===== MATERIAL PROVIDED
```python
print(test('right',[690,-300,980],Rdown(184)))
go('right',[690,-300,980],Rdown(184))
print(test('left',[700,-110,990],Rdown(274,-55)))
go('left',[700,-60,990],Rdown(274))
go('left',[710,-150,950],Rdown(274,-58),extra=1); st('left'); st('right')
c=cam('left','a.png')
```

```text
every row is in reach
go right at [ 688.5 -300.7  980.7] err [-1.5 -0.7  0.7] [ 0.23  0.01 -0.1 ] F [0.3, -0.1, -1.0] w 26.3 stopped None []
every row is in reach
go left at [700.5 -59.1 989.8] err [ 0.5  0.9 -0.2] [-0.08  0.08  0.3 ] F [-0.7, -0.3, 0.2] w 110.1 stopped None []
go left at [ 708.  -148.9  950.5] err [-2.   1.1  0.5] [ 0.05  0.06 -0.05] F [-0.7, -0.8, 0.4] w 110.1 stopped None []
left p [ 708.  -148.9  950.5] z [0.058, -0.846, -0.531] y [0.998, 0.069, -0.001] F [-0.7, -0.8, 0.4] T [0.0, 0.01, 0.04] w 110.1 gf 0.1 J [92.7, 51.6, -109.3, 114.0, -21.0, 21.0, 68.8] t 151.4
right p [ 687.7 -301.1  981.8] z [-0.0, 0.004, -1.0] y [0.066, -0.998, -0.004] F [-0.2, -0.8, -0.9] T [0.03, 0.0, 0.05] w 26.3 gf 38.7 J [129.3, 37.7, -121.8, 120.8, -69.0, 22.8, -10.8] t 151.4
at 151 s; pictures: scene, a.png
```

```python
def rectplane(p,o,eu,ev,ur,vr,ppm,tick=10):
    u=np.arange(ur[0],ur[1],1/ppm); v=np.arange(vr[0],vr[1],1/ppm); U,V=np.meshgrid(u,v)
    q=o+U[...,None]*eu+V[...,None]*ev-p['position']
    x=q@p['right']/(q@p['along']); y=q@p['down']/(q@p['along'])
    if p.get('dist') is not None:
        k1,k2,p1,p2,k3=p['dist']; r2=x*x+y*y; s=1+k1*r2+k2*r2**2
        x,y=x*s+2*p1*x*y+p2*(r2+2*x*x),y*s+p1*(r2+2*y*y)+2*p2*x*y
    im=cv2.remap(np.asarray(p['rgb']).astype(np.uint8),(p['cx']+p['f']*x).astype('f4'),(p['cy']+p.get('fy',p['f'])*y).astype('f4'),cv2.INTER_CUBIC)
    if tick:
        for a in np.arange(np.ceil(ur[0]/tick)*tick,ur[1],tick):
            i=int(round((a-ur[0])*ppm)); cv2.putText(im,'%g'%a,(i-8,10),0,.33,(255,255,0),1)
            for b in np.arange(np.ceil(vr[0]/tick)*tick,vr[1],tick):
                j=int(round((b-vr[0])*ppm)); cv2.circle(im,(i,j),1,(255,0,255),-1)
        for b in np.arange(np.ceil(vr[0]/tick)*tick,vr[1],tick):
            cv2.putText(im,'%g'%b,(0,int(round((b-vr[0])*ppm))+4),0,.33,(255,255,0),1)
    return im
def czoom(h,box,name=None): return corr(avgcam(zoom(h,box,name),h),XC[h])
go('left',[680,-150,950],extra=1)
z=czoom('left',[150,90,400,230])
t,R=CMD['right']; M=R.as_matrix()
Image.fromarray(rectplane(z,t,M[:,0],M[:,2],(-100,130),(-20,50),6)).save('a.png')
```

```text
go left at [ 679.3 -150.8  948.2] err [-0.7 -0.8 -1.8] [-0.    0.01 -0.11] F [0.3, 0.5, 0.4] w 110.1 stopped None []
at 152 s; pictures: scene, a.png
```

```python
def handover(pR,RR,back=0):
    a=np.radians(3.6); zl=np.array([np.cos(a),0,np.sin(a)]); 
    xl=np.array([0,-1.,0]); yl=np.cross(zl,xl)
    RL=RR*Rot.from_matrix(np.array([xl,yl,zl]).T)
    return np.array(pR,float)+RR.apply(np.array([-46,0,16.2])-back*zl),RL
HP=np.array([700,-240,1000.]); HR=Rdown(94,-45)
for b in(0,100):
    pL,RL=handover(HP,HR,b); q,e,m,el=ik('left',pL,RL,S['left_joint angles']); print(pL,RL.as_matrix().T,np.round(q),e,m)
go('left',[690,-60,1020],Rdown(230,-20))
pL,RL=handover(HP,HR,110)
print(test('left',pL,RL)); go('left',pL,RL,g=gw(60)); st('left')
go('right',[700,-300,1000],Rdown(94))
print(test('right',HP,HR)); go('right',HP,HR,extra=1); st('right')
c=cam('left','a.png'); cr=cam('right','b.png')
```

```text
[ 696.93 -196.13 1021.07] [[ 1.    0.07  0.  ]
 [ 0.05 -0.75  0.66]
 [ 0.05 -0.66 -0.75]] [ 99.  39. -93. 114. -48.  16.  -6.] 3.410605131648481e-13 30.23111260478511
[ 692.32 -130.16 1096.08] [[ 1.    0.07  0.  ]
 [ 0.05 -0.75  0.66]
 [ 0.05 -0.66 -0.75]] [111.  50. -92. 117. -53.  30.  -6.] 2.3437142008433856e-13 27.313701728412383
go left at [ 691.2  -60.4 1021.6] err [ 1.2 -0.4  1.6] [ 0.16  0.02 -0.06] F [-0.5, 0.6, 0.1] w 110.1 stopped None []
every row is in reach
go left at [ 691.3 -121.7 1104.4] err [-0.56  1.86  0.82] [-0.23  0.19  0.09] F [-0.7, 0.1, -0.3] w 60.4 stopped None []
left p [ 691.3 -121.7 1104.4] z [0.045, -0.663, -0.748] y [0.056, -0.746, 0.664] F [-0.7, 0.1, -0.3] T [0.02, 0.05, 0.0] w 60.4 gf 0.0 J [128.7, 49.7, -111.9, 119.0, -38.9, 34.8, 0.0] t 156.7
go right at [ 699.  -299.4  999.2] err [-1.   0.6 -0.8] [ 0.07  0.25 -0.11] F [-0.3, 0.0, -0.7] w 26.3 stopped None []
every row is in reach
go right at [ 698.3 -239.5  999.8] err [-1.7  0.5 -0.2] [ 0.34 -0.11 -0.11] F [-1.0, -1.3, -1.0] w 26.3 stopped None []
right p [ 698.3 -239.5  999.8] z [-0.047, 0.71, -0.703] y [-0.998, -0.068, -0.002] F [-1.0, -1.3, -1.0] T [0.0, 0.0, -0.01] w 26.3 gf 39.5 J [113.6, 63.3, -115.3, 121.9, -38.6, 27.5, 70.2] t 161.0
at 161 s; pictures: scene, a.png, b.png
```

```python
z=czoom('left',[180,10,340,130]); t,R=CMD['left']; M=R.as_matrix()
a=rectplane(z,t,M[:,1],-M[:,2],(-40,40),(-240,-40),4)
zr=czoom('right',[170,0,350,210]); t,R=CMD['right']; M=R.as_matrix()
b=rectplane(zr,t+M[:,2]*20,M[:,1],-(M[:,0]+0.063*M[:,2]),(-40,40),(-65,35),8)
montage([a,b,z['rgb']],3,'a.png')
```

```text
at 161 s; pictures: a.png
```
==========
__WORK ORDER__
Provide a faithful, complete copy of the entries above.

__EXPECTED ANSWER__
```python
print(test('right',[690,-300,980],Rdown(184)))
go('right',[690,-300,980],Rdown(184))
print(test('left',[700,-110,990],Rdown(274,-55)))
go('left',[700,-60,990],Rdown(274))
go('left',[710,-150,950],Rdown(274,-58),extra=1); st('left'); st('right')
c=cam('left','a.png')
```

```text
every row is in reach
go right at [ 688.5 -300.7  980.7] err [-1.5 -0.7  0.7] [ 0.23  0.01 -0.1 ] F [0.3, -0.1, -1.0] w 26.3 stopped None []
every row is in reach
go left at [700.5 -59.1 989.8] err [ 0.5  0.9 -0.2] [-0.08  0.08  0.3 ] F [-0.7, -0.3, 0.2] w 110.1 stopped None []
go left at [ 708.  -148.9  950.5] err [-2.   1.1  0.5] [ 0.05  0.06 -0.05] F [-0.7, -0.8, 0.4] w 110.1 stopped None []
left p [ 708.  -148.9  950.5] z [0.058, -0.846, -0.531] y [0.998, 0.069, -0.001] F [-0.7, -0.8, 0.4] T [0.0, 0.01, 0.04] w 110.1 gf 0.1 J [92.7, 51.6, -109.3, 114.0, -21.0, 21.0, 68.8] t 151.4
right p [ 687.7 -301.1  981.8] z [-0.0, 0.004, -1.0] y [0.066, -0.998, -0.004] F [-0.2, -0.8, -0.9] T [0.03, 0.0, 0.05] w 26.3 gf 38.7 J [129.3, 37.7, -121.8, 120.8, -69.0, 22.8, -10.8] t 151.4
at 151 s; pictures: scene, a.png
```

```python
def rectplane(p,o,eu,ev,ur,vr,ppm,tick=10):
    u=np.arange(ur[0],ur[1],1/ppm); v=np.arange(vr[0],vr[1],1/ppm); U,V=np.meshgrid(u,v)
    q=o+U[...,None]*eu+V[...,None]*ev-p['position']
    x=q@p['right']/(q@p['along']); y=q@p['down']/(q@p['along'])
    if p.get('dist') is not None:
        k1,k2,p1,p2,k3=p['dist']; r2=x*x+y*y; s=1+k1*r2+k2*r2**2
        x,y=x*s+2*p1*x*y+p2*(r2+2*x*x),y*s+p1*(r2+2*y*y)+2*p2*x*y
    im=cv2.remap(np.asarray(p['rgb']).astype(np.uint8),(p['cx']+p['f']*x).astype('f4'),(p['cy']+p.get('fy',p['f'])*y).astype('f4'),cv2.INTER_CUBIC)
    if tick:
        for a in np.arange(np.ceil(ur[0]/tick)*tick,ur[1],tick):
            i=int(round((a-ur[0])*ppm)); cv2.putText(im,'%g'%a,(i-8,10),0,.33,(255,255,0),1)
            for b in np.arange(np.ceil(vr[0]/tick)*tick,vr[1],tick):
                j=int(round((b-vr[0])*ppm)); cv2.circle(im,(i,j),1,(255,0,255),-1)
        for b in np.arange(np.ceil(vr[0]/tick)*tick,vr[1],tick):
            cv2.putText(im,'%g'%b,(0,int(round((b-vr[0])*ppm))+4),0,.33,(255,255,0),1)
    return im
def czoom(h,box,name=None): return corr(avgcam(zoom(h,box,name),h),XC[h])
go('left',[680,-150,950],extra=1)
z=czoom('left',[150,90,400,230])
t,R=CMD['right']; M=R.as_matrix()
Image.fromarray(rectplane(z,t,M[:,0],M[:,2],(-100,130),(-20,50),6)).save('a.png')
```

```text
go left at [ 679.3 -150.8  948.2] err [-0.7 -0.8 -1.8] [-0.    0.01 -0.11] F [0.3, 0.5, 0.4] w 110.1 stopped None []
at 152 s; pictures: scene, a.png
```

```python
def handover(pR,RR,back=0):
    a=np.radians(3.6); zl=np.array([np.cos(a),0,np.sin(a)]); 
    xl=np.array([0,-1.,0]); yl=np.cross(zl,xl)
    RL=RR*Rot.from_matrix(np.array([xl,yl,zl]).T)
    return np.array(pR,float)+RR.apply(np.array([-46,0,16.2])-back*zl),RL
HP=np.array([700,-240,1000.]); HR=Rdown(94,-45)
for b in(0,100):
    pL,RL=handover(HP,HR,b); q,e,m,el=ik('left',pL,RL,S['left_joint angles']); print(pL,RL.as_matrix().T,np.round(q),e,m)
go('left',[690,-60,1020],Rdown(230,-20))
pL,RL=handover(HP,HR,110)
print(test('left',pL,RL)); go('left',pL,RL,g=gw(60)); st('left')
go('right',[700,-300,1000],Rdown(94))
print(test('right',HP,HR)); go('right',HP,HR,extra=1); st('right')
c=cam('left','a.png'); cr=cam('right','b.png')
```

```text
[ 696.93 -196.13 1021.07] [[ 1.    0.07  0.  ]
 [ 0.05 -0.75  0.66]
 [ 0.05 -0.66 -0.75]] [ 99.  39. -93. 114. -48.  16.  -6.] 3.410605131648481e-13 30.23111260478511
[ 692.32 -130.16 1096.08] [[ 1.    0.07  0.  ]
 [ 0.05 -0.75  0.66]
 [ 0.05 -0.66 -0.75]] [111.  50. -92. 117. -53.  30.  -6.] 2.3437142008433856e-13 27.313701728412383
go left at [ 691.2  -60.4 1021.6] err [ 1.2 -0.4  1.6] [ 0.16  0.02 -0.06] F [-0.5, 0.6, 0.1] w 110.1 stopped None []
every row is in reach
go left at [ 691.3 -121.7 1104.4] err [-0.56  1.86  0.82] [-0.23  0.19  0.09] F [-0.7, 0.1, -0.3] w 60.4 stopped None []
left p [ 691.3 -121.7 1104.4] z [0.045, -0.663, -0.748] y [0.056, -0.746, 0.664] F [-0.7, 0.1, -0.3] T [0.02, 0.05, 0.0] w 60.4 gf 0.0 J [128.7, 49.7, -111.9, 119.0, -38.9, 34.8, 0.0] t 156.7
go right at [ 699.  -299.4  999.2] err [-1.   0.6 -0.8] [ 0.07  0.25 -0.11] F [-0.3, 0.0, -0.7] w 26.3 stopped None []
every row is in reach
go right at [ 698.3 -239.5  999.8] err [-1.7  0.5 -0.2] [ 0.34 -0.11 -0.11] F [-1.0, -1.3, -1.0] w 26.3 stopped None []
right p [ 698.3 -239.5  999.8] z [-0.047, 0.71, -0.703] y [-0.998, -0.068, -0.002] F [-1.0, -1.3, -1.0] T [0.0, 0.0, -0.01] w 26.3 gf 39.5 J [113.6, 63.3, -115.3, 121.9, -38.6, 27.5, 70.2] t 161.0
at 161 s; pictures: scene, a.png, b.png
```

```python
z=czoom('left',[180,10,340,130]); t,R=CMD['left']; M=R.as_matrix()
a=rectplane(z,t,M[:,1],-M[:,2],(-40,40),(-240,-40),4)
zr=czoom('right',[170,0,350,210]); t,R=CMD['right']; M=R.as_matrix()
b=rectplane(zr,t+M[:,2]*20,M[:,1],-(M[:,0]+0.063*M[:,2]),(-40,40),(-65,35),8)
montage([a,b,z['rgb']],3,'a.png')
```

```text
at 161 s; pictures: a.png
```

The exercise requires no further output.